Время перелёта, наверное, было самое счастливое время. Мы подолгу могли оставаться рядом, рядышком. Нас не угнетала нужда о хлебе насущном, ведь в полёте мы были на всём готовеньком. Правда, здесь на Марсе на всех нас имеющихся продуктов должно хватить на три года. Но какие это продукты. Углеводы в виде муки, круп и сахара, лиофилизированный белок и растительное масло. Всё остальное мы должны вырастить на месте сами. Жалко, что нашими стараниями так сократилось время перелёта и нам раньше времени пришлось покинуть нашу уютную берлогу. А с другой стороны, возможно, это спасло нам жизнь, ведь мы смогли высадиться на три месяца раньше расчётного времени как раз до начала пылевой бури. На корабле, вылетевшем с Земли вместе с нами, энергетикой были не слишком заняты, потому они летели строго по расчёту и после посадки угодили в пыль. А ведь они должны были прилететь первыми.

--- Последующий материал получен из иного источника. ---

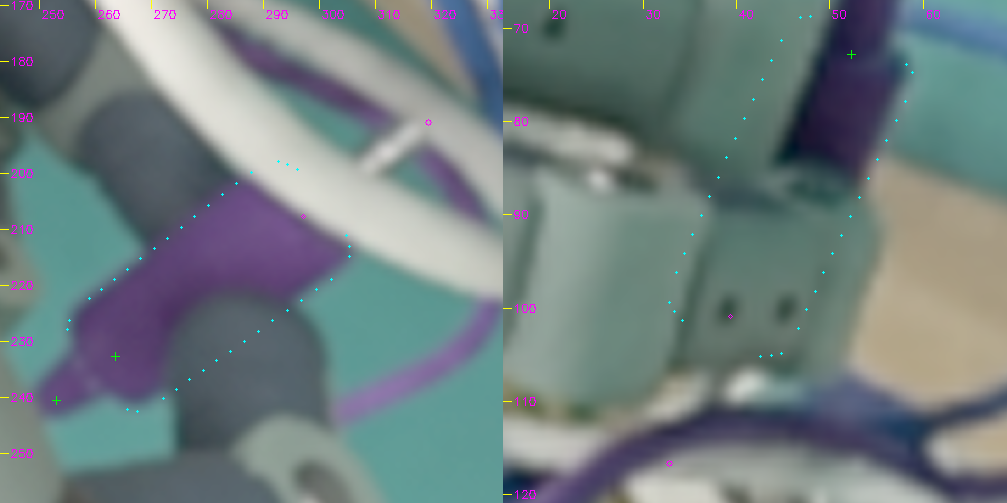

 Несмотря на то, что мы слишком разогнались, мы смогли затормозить и выйти на орбиту Марса. Руководству на Земле наши опыты очень не нравились, будто они перегрелись. И, конечно же, они не собирались сажать нас раньше срока. Нам предложили ждать три месяца до расчётного момента посадки. Хорошо, что мы не выбросили остаток рабочего тела, и можно было снова запустить ионные двигатели. Пришлось провести совещание, но ухитриться так, поговорить, чтобы Земля не заподозрила хитрости. Ведь сворачивать и разворачивать солнечные панели всякий раз мы не могли. Джону удалось объяснить, что достаточная энергия у нас есть.
Хорошо быть мастером в своём деле, это всегда вызывает уважение у людей. Даже в том случае, когда люди не понимают, как специалистам это удалось сделать. Хотя нет как раз в тех случаях, когда они это понимают. Джон всё-таки настоял, чтобы часть солнечных батарей мы развернули. Получилось даже красиво, будто это самолёт планирует в солнечных лучах. Планирует и купается. Фото нашего корабля с частью развёрнутых батарей на фоне Мпарса прошло по всем телевизионным каналам, украсило обложки многих журналов, не говоря уже о газетах. В общем, руководство мы поставили перед случившимся фактом и они всё поражались, как нам удалось спланировать прямо в точку посадки. Точнее в точку, с которой следует садиться. Джон был готов садить корабль и самостоятельно, но к счастью в помощи ему не отказали.      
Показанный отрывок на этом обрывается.